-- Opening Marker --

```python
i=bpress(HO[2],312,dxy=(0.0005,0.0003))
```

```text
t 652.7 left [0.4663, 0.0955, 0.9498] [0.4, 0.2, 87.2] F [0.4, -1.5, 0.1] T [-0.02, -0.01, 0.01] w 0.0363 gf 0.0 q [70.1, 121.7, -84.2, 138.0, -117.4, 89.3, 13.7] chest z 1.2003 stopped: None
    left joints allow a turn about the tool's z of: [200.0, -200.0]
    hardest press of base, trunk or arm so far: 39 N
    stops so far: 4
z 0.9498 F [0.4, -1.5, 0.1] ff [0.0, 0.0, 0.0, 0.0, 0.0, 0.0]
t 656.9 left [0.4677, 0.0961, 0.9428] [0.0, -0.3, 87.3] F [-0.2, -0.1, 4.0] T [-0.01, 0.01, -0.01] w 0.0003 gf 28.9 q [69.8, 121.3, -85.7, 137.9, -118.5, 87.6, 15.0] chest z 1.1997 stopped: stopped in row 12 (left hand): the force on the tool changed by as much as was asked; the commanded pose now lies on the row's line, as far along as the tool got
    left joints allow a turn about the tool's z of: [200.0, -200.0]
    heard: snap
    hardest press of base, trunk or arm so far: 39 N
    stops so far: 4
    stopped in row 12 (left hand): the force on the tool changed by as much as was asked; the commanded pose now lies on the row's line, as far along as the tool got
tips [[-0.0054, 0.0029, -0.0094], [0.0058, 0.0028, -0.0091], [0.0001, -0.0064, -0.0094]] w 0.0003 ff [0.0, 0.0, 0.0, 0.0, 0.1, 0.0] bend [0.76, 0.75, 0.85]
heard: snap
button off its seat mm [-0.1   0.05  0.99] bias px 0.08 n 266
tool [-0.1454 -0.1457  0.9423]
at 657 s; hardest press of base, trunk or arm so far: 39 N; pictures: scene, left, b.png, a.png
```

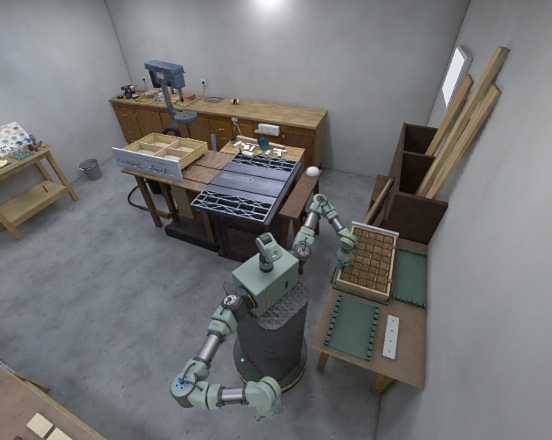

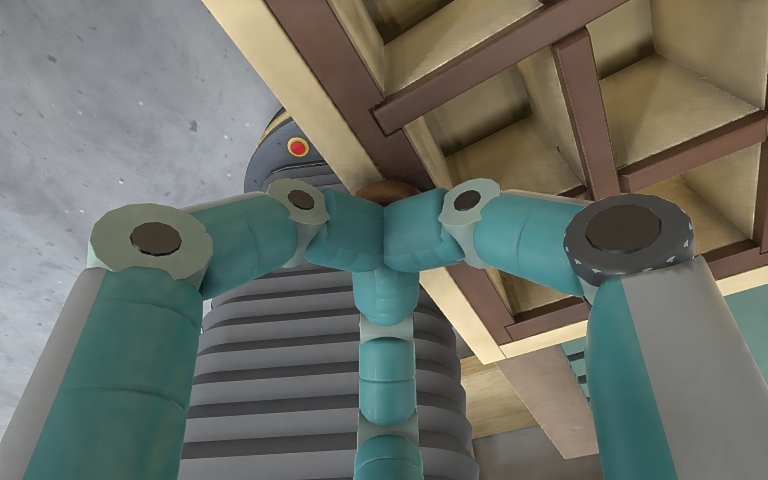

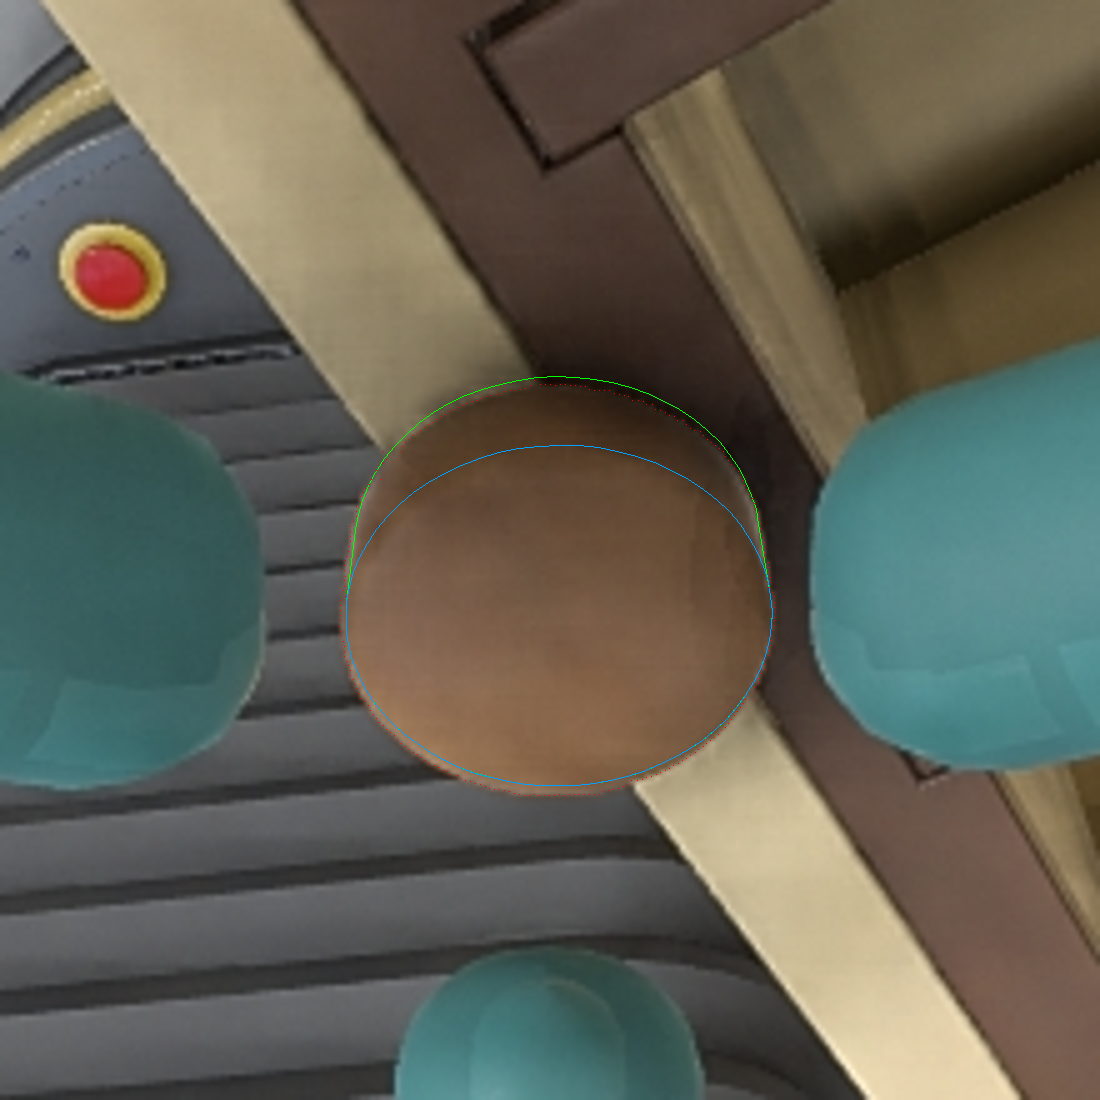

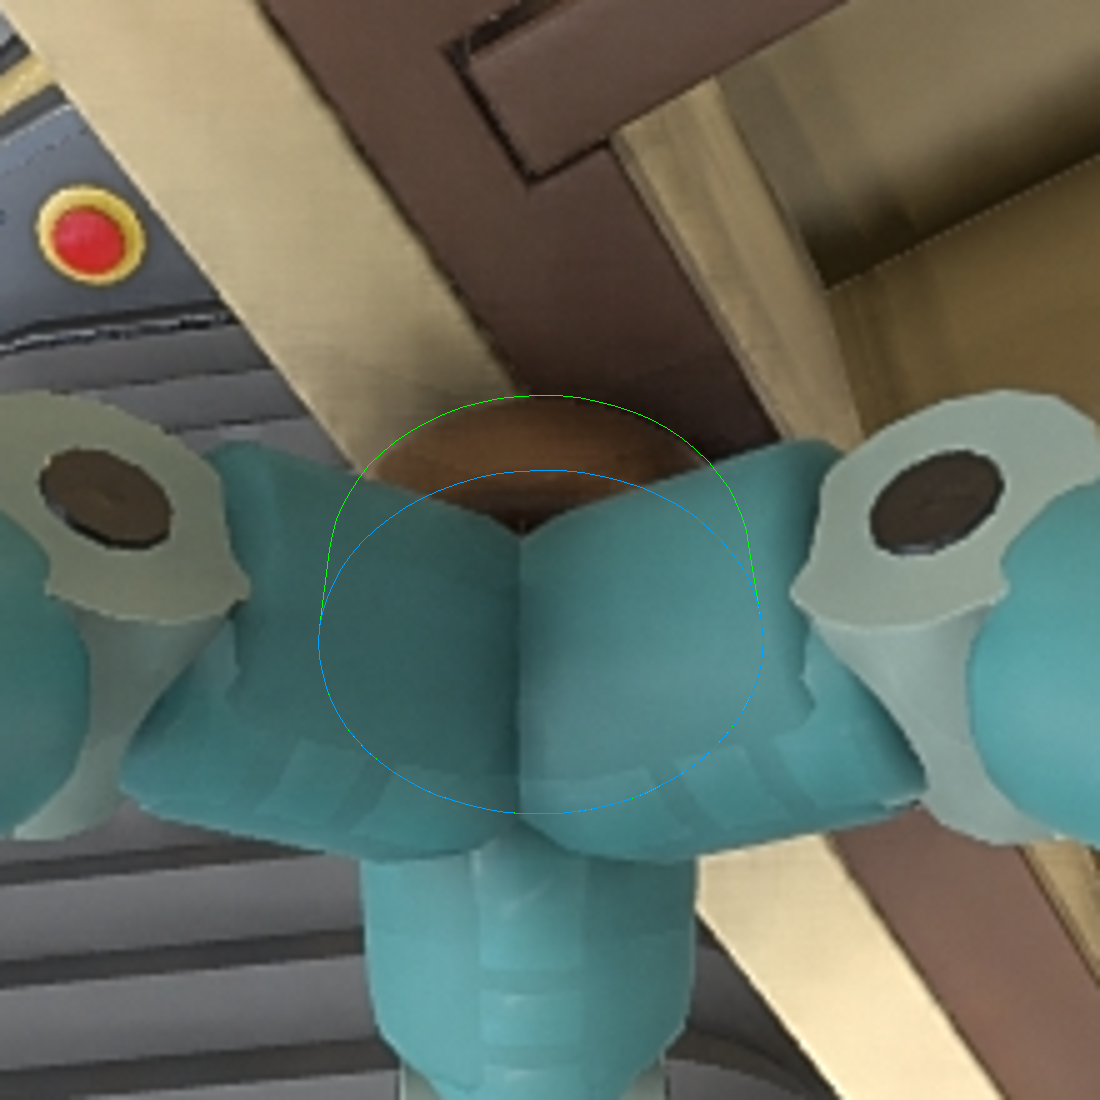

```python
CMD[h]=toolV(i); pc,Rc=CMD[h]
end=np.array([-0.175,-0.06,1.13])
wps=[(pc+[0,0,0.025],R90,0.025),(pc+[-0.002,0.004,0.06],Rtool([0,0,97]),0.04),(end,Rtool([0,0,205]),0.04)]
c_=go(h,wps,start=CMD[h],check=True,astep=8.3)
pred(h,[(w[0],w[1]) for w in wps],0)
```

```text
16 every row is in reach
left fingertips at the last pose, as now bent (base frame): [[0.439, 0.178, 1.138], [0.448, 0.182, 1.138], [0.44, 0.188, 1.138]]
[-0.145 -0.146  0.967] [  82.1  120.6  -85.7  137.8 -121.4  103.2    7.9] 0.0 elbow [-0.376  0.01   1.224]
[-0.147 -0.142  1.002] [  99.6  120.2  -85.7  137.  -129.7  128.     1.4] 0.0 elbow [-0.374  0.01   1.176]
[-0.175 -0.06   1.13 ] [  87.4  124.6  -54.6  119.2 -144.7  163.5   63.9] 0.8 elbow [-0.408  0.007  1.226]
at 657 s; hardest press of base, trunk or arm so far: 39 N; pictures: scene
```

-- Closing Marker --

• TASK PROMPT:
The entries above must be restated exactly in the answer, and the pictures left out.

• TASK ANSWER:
```python
i=bpress(HO[2],312,dxy=(0.0005,0.0003))
```

```text
t 652.7 left [0.4663, 0.0955, 0.9498] [0.4, 0.2, 87.2] F [0.4, -1.5, 0.1] T [-0.02, -0.01, 0.01] w 0.0363 gf 0.0 q [70.1, 121.7, -84.2, 138.0, -117.4, 89.3, 13.7] chest z 1.2003 stopped: None
    left joints allow a turn about the tool's z of: [200.0, -200.0]
    hardest press of base, trunk or arm so far: 39 N
    stops so far: 4
z 0.9498 F [0.4, -1.5, 0.1] ff [0.0, 0.0, 0.0, 0.0, 0.0, 0.0]
t 656.9 left [0.4677, 0.0961, 0.9428] [0.0, -0.3, 87.3] F [-0.2, -0.1, 4.0] T [-0.01, 0.01, -0.01] w 0.0003 gf 28.9 q [69.8, 121.3, -85.7, 137.9, -118.5, 87.6, 15.0] chest z 1.1997 stopped: stopped in row 12 (left hand): the force on the tool changed by as much as was asked; the commanded pose now lies on the row's line, as far along as the tool got
    left joints allow a turn about the tool's z of: [200.0, -200.0]
    heard: snap
    hardest press of base, trunk or arm so far: 39 N
    stops so far: 4
    stopped in row 12 (left hand): the force on the tool changed by as much as was asked; the commanded pose now lies on the row's line, as far along as the tool got
tips [[-0.0054, 0.0029, -0.0094], [0.0058, 0.0028, -0.0091], [0.0001, -0.0064, -0.0094]] w 0.0003 ff [0.0, 0.0, 0.0, 0.0, 0.1, 0.0] bend [0.76, 0.75, 0.85]
heard: snap
button off its seat mm [-0.1   0.05  0.99] bias px 0.08 n 266
tool [-0.1454 -0.1457  0.9423]
at 657 s; hardest press of base, trunk or arm so far: 39 N; pictures: scene, left, b.png, a.png
```





```python
CMD[h]=toolV(i); pc,Rc=CMD[h]
end=np.array([-0.175,-0.06,1.13])
wps=[(pc+[0,0,0.025],R90,0.025),(pc+[-0.002,0.004,0.06],Rtool([0,0,97]),0.04),(end,Rtool([0,0,205]),0.04)]
c_=go(h,wps,start=CMD[h],check=True,astep=8.3)
pred(h,[(w[0],w[1]) for w in wps],0)
```

```text
16 every row is in reach
left fingertips at the last pose, as now bent (base frame): [[0.439, 0.178, 1.138], [0.448, 0.182, 1.138], [0.44, 0.188, 1.138]]
[-0.145 -0.146  0.967] [  82.1  120.6  -85.7  137.8 -121.4  103.2    7.9] 0.0 elbow [-0.376  0.01   1.224]
[-0.147 -0.142  1.002] [  99.6  120.2  -85.7  137.  -129.7  128.     1.4] 0.0 elbow [-0.374  0.01   1.176]
[-0.175 -0.06   1.13 ] [  87.4  124.6  -54.6  119.2 -144.7  163.5   63.9] 0.8 elbow [-0.408  0.007  1.226]
at 657 s; hardest press of base, trunk or arm so far: 39 N; pictures: scene
```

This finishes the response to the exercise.